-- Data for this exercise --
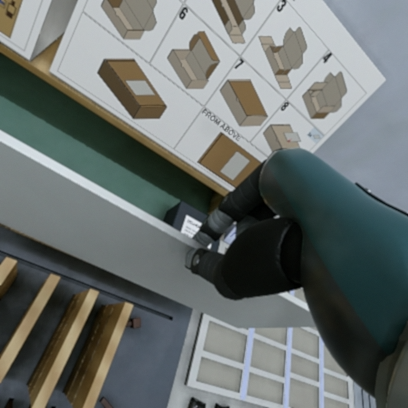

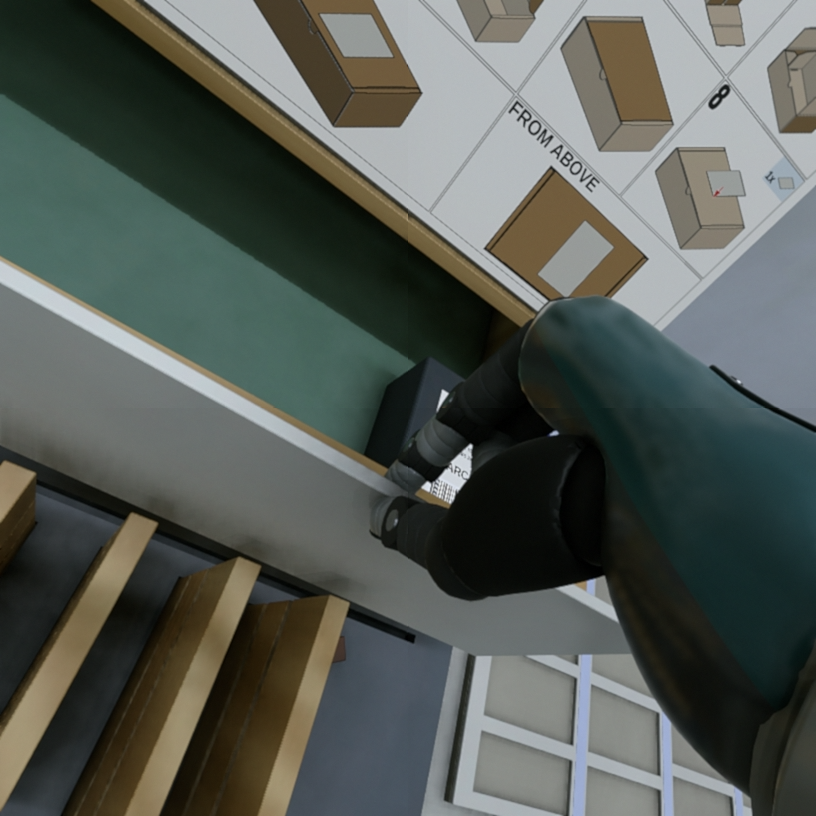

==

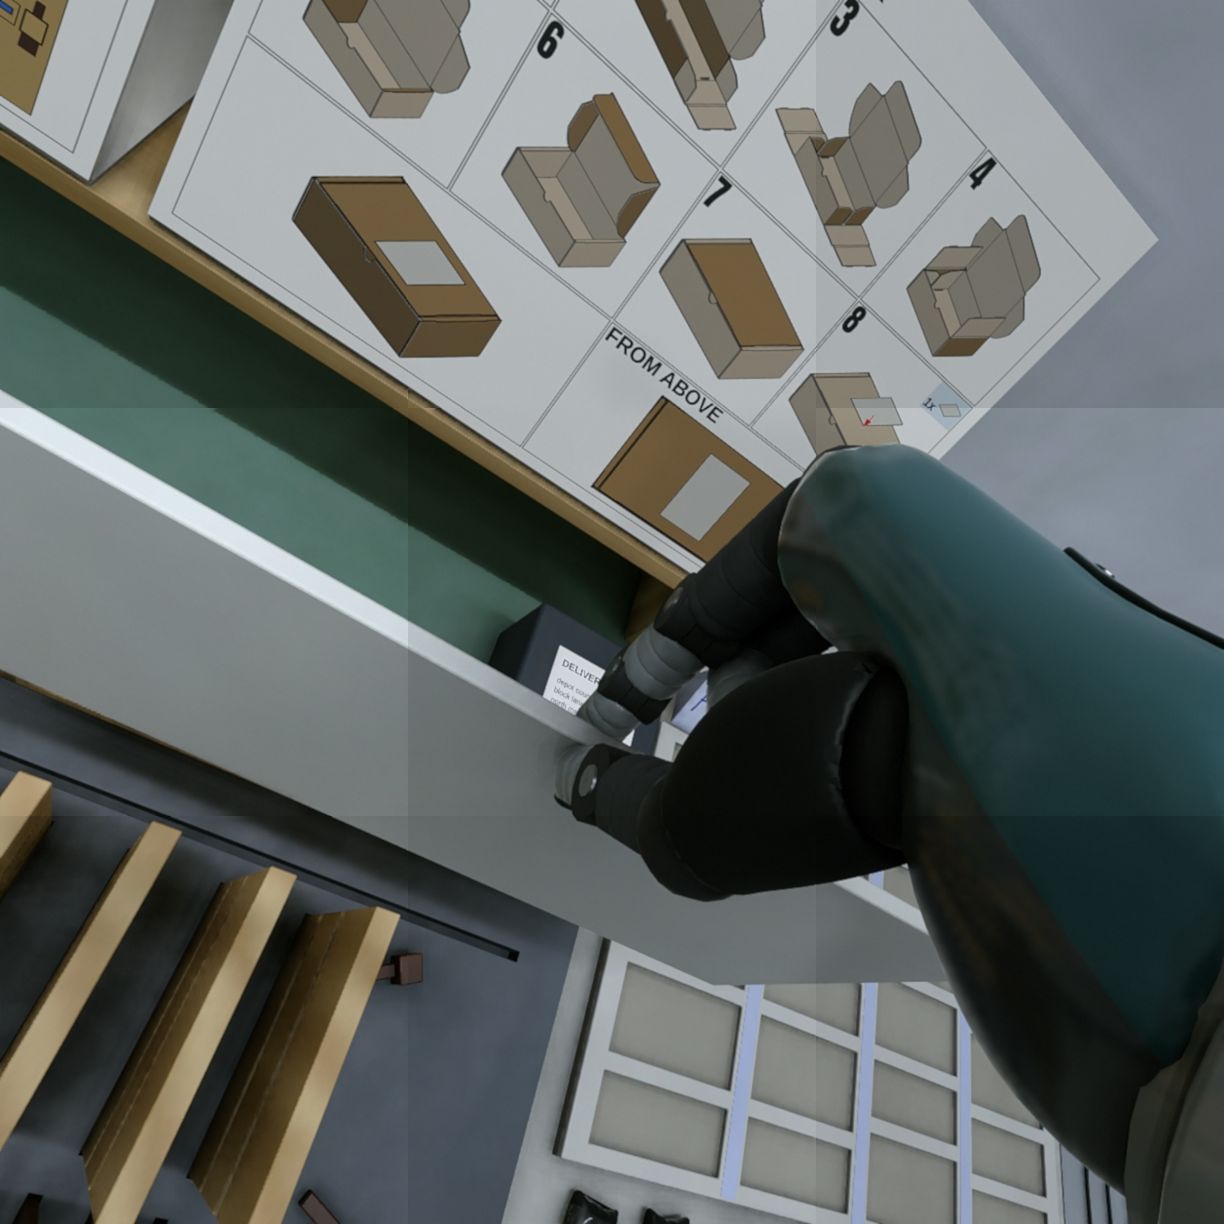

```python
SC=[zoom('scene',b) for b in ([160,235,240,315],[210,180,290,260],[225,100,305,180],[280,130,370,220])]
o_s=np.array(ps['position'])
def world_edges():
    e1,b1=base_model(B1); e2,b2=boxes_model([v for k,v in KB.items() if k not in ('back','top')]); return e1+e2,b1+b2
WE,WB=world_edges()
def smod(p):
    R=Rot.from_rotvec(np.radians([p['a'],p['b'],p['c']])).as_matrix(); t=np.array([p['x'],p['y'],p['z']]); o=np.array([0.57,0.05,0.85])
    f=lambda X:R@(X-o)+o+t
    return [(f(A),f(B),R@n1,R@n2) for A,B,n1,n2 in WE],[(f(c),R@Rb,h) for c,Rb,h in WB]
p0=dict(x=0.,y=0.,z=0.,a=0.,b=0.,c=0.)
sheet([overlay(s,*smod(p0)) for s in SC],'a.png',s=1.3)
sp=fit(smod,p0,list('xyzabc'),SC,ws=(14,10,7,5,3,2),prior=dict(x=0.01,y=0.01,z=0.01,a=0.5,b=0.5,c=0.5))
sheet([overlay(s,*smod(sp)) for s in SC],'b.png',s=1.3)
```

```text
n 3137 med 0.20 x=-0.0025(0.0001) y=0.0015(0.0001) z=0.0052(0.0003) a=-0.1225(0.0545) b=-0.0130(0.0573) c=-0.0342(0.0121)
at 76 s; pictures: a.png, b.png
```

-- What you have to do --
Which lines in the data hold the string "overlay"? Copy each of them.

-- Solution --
sheet([overlay(s,*smod(p0)) for s in SC],'a.png',s=1.3)
sheet([overlay(s,*smod(sp)) for s in SC],'b.png',s=1.3)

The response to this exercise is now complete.